Ni siquiera ella podía recordar lo espantosamente vacío que le parecía hasta que estaba dentro de él.
Y el único modo de salir del abismo al que la arrastraba la visión era esperar firmemente el atisbo de otra vida, de otro tiempo, de otro lugar. Esperar mientras su cerebro sintonizaba la frecuencia adecuada y los sonidos y las imágenes comenzaban a discurrir ante el ojo de su mente como una extraña película.
Imágenes parpadeantes al principio. Ecos de sonidos y voces. Todo distorsionado hasta que, finalmente, encajaba en su lugar.
«… entiendes.»
«… entiendes.»
«… personal, entiendes.»
– No es nada personal, ¿entiendes?
A pesar de que estaba aún un poco aturdida por el efecto de las drogas, Lindsay reconocía una mentira cuando la oía.
– Claro que es personal -murmuró. Procuraba instintiva mente ganar tiempo mientras se esforzaba por distinguir en aquella voz despreocupada y tranquila algo que la ayudara a comprender a su secuestrador.

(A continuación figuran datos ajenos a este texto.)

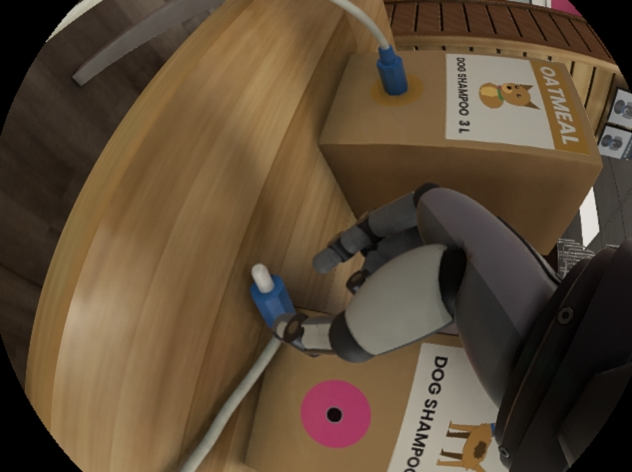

Una rendija en su armadura, era lo único que pedía. Una rendija que pudiera trabajar, ensanchar. Una flaqueza que pudiera explotar en su provecho.
– En absoluto. Al menos, en lo que a ti respecta.
– Yo soy un peón -dijo ella, y se arrepintió de haber hablado en cuanto aquellas palabras salieron de su boca.
– ¿Un peón? -Él pareció interesado-. Una partida de ajedrez. Me pregunto quién te ha metido esa imagen en la cabeza. ¿Lucas?
Lindsay se quedó callada. Estaba en una silla, con las muñecas aún atadas y la cabeza cubierta con una bolsa que la mantenía a oscuras. Su secuestrador estaba en alguna parte, tras ella.
– Así que por fin se ha dado cuenta de que es un juego, ¿no?
– Usted sabe que sólo es cuestión de tiempo que lo atrapen. -Mantuvo la voz firme y procuró con todas sus fuerzas sofocar el terror que empezaba a agitarse dentro de ella. Debía pensar claramente y no desvelar ninguna información que pudiera ayudar a su secuestrador-. Sobre todo ahora. Los secuestradores que se quedan demasiado tiempo en un mismo sitio se pintan a sí mismos de neón.
– Bueno, imagino que por ahora estoy a salvo. -Su tono se hizo relajado, casi locuaz-. No tengo ninguna relación con Golden, ¿sabes? Ningún vínculo con ninguno de vosotros.
– Entonces somos víctimas elegidas al azar, ¿no?
– Desde luego que no. No, todos vosotros fuisteis elegidos con sumo cuidado. Cada uno de mis invitados ha sido un elemento importante del juego.
– Seguro que fue un gran consuelo para ellos.
Él se echó a reír. Se rio, divertido.
Y ello no dio a Lindsay ni un asomo de esperanza.
– Está bien que tengas sentido del humor -le dijo él-. El sentido del humor es de gran ayuda para afrontar la vida.
– ¿Y para afrontar la muerte?
– Eso lo descubrirás tú antes que yo -contestó él alegremente.